TORONTO — A number of prominent Canadians are calling on Prime Minister Stephen Harper to intervene "personally and immediately" in the case of a Canadian journalist on trial in Egypt.
Mohamed Fahmy was released on bail last Friday after spending more than a year in a Cairo prison, but he is set to return to court next week for the continuation of his retrial on terror-related charges that his family has called ridiculous.
A letter signed by 250 people — including comedian Rick Mercer, author Michael Ondaatje and diplomat Stephen Lewis — urges Harper to press his Egyptian counterpart on Fahmy's case.
Specifically, the letter calls for the prime minister to ask that Fahmy be allowed to leave Egypt under a new law that allows foreigners convicted or accused of crimes to be deported.
When Harper was asked by reporters last week if he had spoken directly to the Egyptian president about Fahmy, he would only say the Canadian government has been in contact with Egyptian authorities at all levels, including his level.
Fahmy and his family have criticized the Canadian government for what they seek as a lack of adequate action on the case, particularly after Fahmy's Australian colleague was deported from Egypt two weeks ago.

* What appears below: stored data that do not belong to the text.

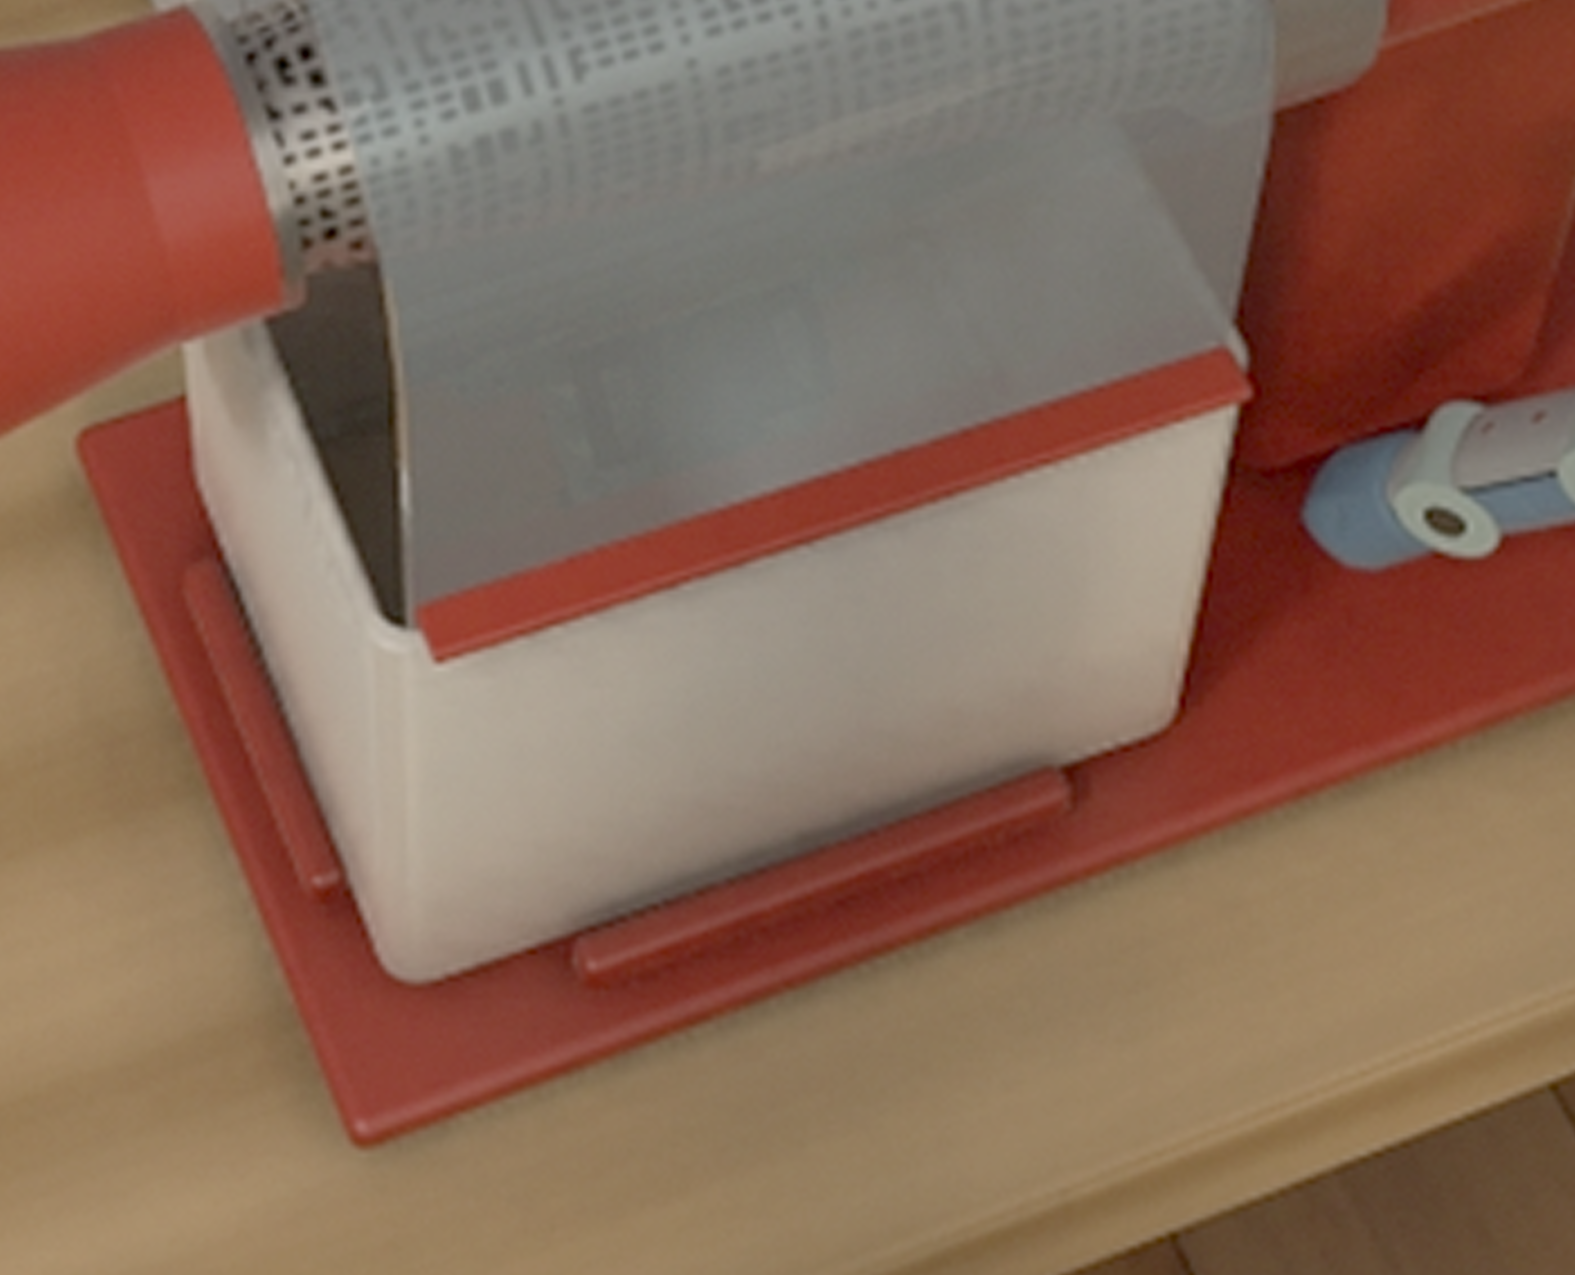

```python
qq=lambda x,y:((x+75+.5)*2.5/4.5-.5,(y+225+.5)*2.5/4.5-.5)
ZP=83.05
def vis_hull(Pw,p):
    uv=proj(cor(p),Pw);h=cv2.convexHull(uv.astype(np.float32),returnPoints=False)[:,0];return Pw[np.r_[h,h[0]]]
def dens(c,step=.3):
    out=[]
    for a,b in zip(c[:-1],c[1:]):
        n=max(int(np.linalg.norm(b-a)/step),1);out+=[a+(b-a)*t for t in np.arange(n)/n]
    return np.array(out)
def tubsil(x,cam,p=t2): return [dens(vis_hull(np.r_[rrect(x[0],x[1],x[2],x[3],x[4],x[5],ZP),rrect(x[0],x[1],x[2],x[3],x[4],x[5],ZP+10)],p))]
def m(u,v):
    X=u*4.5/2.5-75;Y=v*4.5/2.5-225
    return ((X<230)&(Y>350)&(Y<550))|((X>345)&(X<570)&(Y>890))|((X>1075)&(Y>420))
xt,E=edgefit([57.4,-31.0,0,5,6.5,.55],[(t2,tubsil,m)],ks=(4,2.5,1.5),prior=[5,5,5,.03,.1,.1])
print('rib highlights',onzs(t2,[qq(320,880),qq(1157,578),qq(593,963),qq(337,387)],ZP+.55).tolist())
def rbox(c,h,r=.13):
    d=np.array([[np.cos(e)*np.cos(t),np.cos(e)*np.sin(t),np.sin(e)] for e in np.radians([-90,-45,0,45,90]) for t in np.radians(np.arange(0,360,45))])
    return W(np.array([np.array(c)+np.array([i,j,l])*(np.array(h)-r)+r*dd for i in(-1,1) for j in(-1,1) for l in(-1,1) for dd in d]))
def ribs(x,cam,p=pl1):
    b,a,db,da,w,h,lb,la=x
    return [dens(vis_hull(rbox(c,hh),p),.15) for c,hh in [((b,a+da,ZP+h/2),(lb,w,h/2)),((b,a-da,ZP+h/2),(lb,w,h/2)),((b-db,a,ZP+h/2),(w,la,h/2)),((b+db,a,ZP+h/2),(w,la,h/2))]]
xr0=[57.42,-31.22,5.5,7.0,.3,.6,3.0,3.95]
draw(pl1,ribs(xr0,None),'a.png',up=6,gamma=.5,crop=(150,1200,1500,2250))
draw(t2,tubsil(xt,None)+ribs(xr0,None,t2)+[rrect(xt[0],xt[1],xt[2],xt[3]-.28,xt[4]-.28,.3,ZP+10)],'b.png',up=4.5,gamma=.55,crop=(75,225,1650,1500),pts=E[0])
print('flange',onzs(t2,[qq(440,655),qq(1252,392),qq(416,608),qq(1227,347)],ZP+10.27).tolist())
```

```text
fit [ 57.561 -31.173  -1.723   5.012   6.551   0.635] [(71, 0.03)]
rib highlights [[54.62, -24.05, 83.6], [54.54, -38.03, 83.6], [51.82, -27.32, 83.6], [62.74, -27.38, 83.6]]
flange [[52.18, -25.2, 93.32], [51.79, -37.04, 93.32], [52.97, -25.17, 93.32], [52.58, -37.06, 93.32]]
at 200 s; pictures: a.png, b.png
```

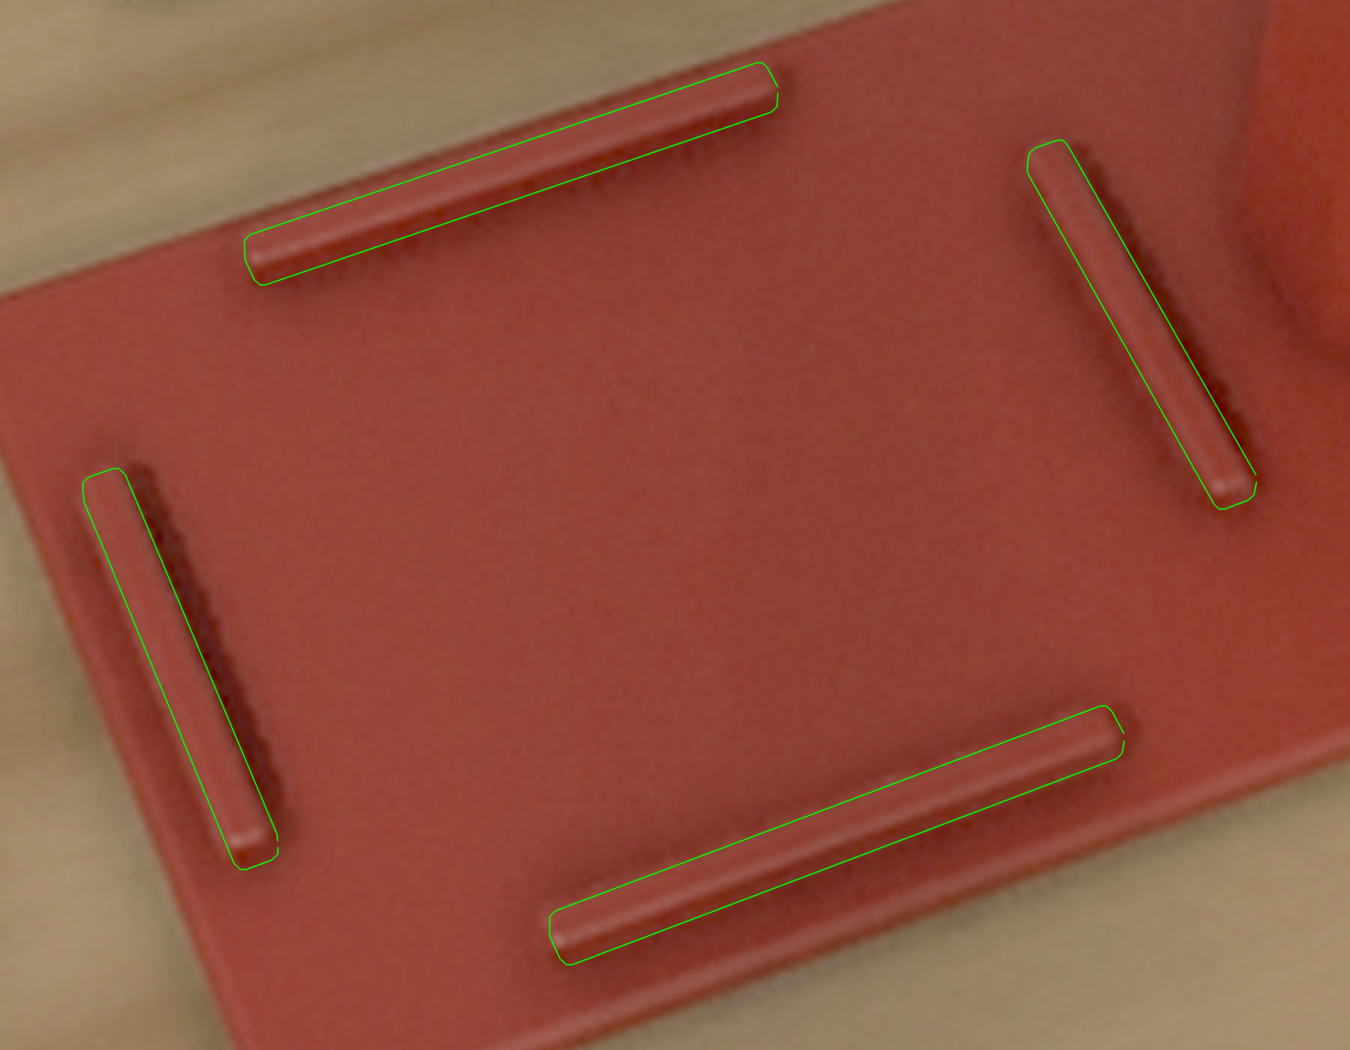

In an interview with the British newspaper The Independent, Fahmy has said it was the "geo-political score-settling" among Middle Eastern countries that put him and his two Al Jazeera English colleagues — Australian Peter Greste and Egyptian Baher Mohamed — behind bars.
But Fahmy has also said he blames Canada, particularly Harper and former foreign affairs minister John Baird, for failing to win his freedom.
Fahmy and his colleagues were arrested in December 2013.